Não surpreende que um homem da geração de Grass – nascido em 1927, em Gdansk, na Polônia, cidade então conhecida pelo nome alemão de Danzig – tenha servido ao nazismo. Ele já admitira ter feito parte da Juventude Hitlerista (o que era obrigatório: o filósofo Jürgen Habermas e o papa Bento XVI também pertenceram à organização). A partir daí, porém, o autor de O Tambor apresentava uma versão editada da própria história. Sua biografia oficial omitia as duas letras tenebrosas: SS. "Durante décadas, neguei-me a admitir essas duas letras. O que eu aceitara com tanto orgulho na juventude quis calar depois da guerra, por culpa", diz o escritor em Descascando a Cebola. Uma parte da SS foi responsável por administrar o extermínio sistemático dos judeus da Europa. Grass – segundo ele afirma – integrou-se a uma divisão de tanques da Wafen SS e não sabia dos crimes cometidos nos campos de concentração. Ele não serviu no Exército regular alemão. Combateu com as insígnias da organização militar que com mais fidelidade abraçou o ideário racista do nazismo. E o fez de forma voluntária. O recruta Günter juntou-se com genuíno entusiasmo ao que então considerava uma "unidade de elite". "Não foi só uma tolice juvenil", admite hoje.

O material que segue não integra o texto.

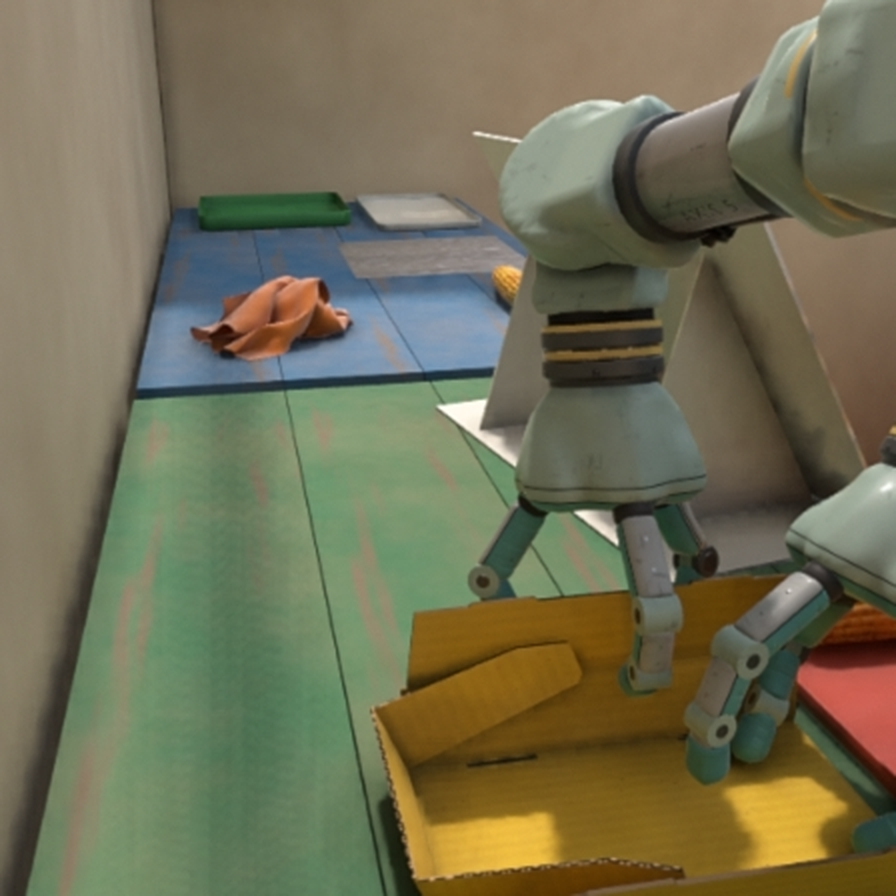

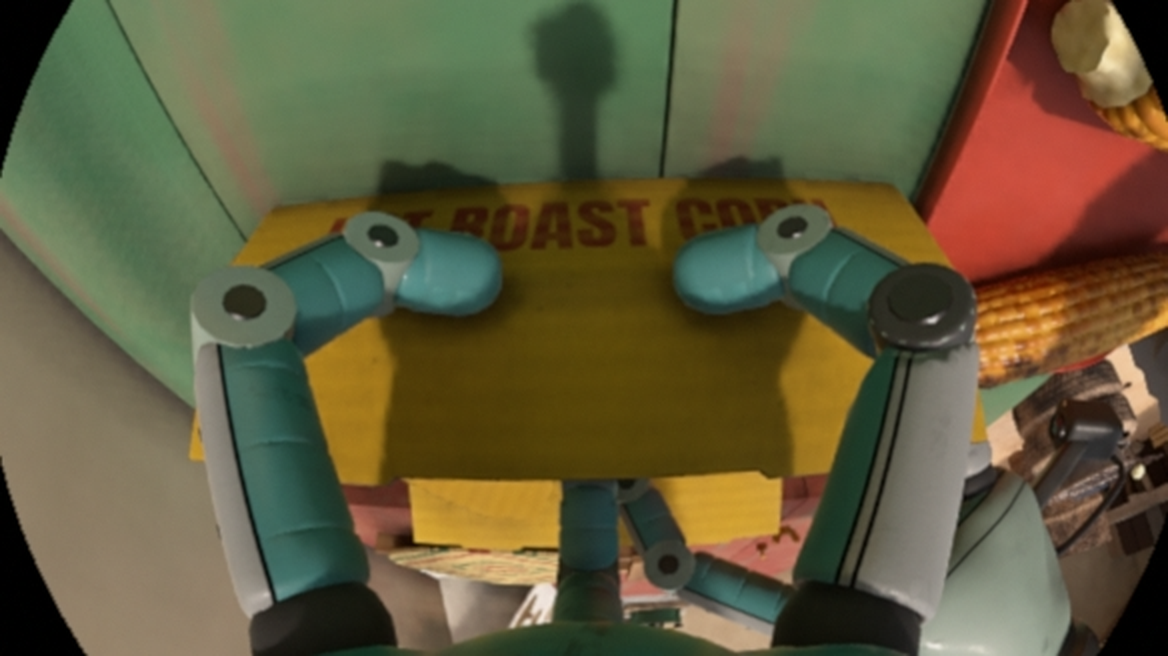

Em 1985, quando o presidente americano Ronald Reagan e o chanceler alemão Helmut Kohl visitaram um cemitério militar no qual estavam enterrados oficiais da SS, Grass criticou acerbamente essa atitude. Essas críticas hoje se esvaziaram, junto com a autoridade moral do autor. "Não entendo como alguém pode ter se arvorado em consciência da nação por sessenta anos e só agora admitir o próprio envolvimento com o nazismo", atacou o historiador Joachim Fest, reputado biógrafo de Adolf Hitler. A hipocrisia de Grass se torna ainda mais escandalosa pelo fato de ele ter escolhido o lançamento de um livro como ocasião para o acerto de contas com o passado sujo. Um jornalista da revista alemã Der Spiegel definiu essa atitude com precisão ferina: "Grass orquestrou sua confissão com uma habilidade que nem Madonna teria para lançar um novo CD".